Fire and synchrony of flowering increase reproductive success in two tallgrass prairie perennials

In the prairie, fire used to be a frequent ecological disturbance that has been suppressed in recent decades. Ecologists hypothesize fire is important for prairie communities because it can retard woody growth and affect nutrient availability, allowing native prairie plants to maintain a competitive advantage. But fire might also be directly influencing the population dynamics of plants, especially if fire is associated with better reproductive opportunities for native plants. Fire is associated with greater reproductive biomass for a couple prairie species, but there aren’t too many studies documenting the extent of reproductive increases following fire. Even if fire stimulates more flower production, individual plant reproductive success in terms of viable fertilized seeds may tell a different story. In this study, I examine how fire affects the timing of flowering and reproductive success of Liatris aspera and Solidago speciosa, two relatively common prairie species living in an extremely reduced and fragmented habitat. I present evidence that fire influences reproductive outcomes to differing degrees in the two species by mediating the timing of flowering. I suggest that fire can directly influence plant population dynamics which is useful information from a basic ecological perspective and for land managers conducting prescribed burns. I also show that the timing of flowering has important effects on plant reproductive success; a relevant consideration given that the timing of flowering is shifting for many species across the world due to climate change and altered disturbance regimes. My research also lends new insights into how fire benefits the prairie community – plants could produce more offspring following fire, and species that rely on plant seeds in their diet also benefit from having a greater food source following fire. 
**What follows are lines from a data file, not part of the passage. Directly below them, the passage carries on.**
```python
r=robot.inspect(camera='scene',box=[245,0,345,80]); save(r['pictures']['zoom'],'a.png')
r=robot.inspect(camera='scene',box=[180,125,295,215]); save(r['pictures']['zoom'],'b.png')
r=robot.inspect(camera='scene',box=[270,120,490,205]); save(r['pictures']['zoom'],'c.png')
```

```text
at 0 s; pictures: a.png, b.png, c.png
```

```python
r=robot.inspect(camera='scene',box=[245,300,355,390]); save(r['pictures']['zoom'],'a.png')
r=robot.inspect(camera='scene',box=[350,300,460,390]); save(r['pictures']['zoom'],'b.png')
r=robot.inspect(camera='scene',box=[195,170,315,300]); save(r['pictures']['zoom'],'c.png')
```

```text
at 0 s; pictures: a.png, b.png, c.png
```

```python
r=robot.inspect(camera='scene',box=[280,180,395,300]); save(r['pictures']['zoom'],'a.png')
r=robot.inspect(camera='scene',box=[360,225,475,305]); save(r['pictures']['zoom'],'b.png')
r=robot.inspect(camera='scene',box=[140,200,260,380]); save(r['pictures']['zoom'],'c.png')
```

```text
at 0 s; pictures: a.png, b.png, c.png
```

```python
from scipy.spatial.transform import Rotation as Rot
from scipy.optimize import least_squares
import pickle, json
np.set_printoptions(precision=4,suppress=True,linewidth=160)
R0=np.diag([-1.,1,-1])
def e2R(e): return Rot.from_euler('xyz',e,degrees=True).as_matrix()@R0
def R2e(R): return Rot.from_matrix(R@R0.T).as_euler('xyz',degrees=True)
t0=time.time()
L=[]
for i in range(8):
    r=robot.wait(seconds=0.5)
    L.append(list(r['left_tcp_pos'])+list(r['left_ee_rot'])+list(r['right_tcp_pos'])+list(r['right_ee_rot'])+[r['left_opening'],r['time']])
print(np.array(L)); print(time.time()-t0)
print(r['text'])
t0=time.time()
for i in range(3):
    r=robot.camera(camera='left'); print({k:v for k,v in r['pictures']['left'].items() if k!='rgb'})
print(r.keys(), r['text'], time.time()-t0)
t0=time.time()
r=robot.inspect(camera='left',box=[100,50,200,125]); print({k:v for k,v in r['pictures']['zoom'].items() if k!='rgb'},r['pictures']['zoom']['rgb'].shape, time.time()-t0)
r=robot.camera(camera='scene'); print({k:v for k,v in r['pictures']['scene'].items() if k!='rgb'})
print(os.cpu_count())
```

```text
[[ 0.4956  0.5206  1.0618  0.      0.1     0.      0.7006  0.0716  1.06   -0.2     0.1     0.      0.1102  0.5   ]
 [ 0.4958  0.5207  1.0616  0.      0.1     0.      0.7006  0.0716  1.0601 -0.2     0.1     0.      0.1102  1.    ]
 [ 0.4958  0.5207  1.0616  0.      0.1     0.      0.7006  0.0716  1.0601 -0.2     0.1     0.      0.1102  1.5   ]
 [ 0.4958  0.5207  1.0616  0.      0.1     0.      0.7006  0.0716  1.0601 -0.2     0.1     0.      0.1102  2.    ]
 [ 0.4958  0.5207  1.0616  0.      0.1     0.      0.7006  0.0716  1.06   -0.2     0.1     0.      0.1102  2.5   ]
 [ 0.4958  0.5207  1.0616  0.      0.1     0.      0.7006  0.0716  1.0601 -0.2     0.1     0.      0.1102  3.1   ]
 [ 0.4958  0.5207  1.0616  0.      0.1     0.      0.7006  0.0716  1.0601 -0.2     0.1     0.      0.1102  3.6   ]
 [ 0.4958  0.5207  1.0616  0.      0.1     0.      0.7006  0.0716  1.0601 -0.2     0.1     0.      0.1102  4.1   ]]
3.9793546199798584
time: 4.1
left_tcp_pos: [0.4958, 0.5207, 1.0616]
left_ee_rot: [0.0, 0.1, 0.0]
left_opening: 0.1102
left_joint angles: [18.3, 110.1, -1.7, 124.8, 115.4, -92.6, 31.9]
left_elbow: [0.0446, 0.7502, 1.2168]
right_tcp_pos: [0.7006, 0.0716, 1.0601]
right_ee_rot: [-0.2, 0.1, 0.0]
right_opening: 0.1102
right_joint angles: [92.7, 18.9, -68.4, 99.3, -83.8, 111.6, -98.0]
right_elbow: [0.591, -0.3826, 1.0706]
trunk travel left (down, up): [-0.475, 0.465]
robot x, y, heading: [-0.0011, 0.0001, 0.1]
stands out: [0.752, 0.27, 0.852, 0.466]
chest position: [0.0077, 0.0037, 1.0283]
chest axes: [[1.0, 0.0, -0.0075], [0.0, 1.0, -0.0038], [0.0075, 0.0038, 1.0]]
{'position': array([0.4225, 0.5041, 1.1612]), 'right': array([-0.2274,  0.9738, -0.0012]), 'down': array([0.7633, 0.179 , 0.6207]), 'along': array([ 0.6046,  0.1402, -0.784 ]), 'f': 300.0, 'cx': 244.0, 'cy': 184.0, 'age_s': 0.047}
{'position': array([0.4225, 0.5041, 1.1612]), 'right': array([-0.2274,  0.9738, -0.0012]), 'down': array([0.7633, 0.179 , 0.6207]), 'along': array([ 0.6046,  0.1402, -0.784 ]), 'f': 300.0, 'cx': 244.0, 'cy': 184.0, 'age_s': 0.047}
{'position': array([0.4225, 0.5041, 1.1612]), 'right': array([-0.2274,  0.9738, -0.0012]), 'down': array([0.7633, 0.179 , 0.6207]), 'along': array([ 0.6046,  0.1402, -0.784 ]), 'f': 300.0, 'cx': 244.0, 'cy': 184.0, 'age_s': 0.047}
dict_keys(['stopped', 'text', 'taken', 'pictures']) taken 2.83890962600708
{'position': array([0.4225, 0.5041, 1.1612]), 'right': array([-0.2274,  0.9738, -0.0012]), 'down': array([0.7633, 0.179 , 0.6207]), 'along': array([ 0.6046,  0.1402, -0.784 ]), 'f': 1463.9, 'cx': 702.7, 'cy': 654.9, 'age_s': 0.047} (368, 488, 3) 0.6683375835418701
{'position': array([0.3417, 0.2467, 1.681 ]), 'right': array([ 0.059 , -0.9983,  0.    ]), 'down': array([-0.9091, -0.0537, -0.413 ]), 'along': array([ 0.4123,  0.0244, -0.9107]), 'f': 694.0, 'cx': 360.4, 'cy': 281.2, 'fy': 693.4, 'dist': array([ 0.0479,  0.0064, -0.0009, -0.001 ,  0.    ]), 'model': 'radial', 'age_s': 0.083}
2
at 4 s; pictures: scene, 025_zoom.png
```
Pollen flow and plant reproductive success depends on the community of co-flowering plants

The floral neighborhood, or community of co-flowering plants surrounding an individual plant, could influence plant reproduction by affecting pollination. Plants in highly fragmented habitats already risk poor reproduction due to mate-limitation, so understanding how community dynamics further impact reproduction is especially critical. To gain a mechanistic understanding of how floral neighborhood influences reproduction in a fragmented landscape, we characterized the floral neighborhood surrounding flowering Echinacea angustifolia (a common tallgrass prairie perennial), including the species richness and diversity of all insect-pollinated flowering plants, and the proximity to potential mates other flowering Echinacea. Four stages in pollination are useful for understanding pollen flow from source to seed: 1) pollinator visitation rate, 2) pollen load on pollinators, 3) pollen on stigmas, and 4) reproductive success of plants. Following pollen flow of a single plant species in this fashion is underutilized but useful for revealing mechanisms of plant reproductive success – especially for obligate outcrossing species. In this study we examine how community context of a model prairie species’ co-flowering plants and pollinators influence its pollen flow and reproductive success. 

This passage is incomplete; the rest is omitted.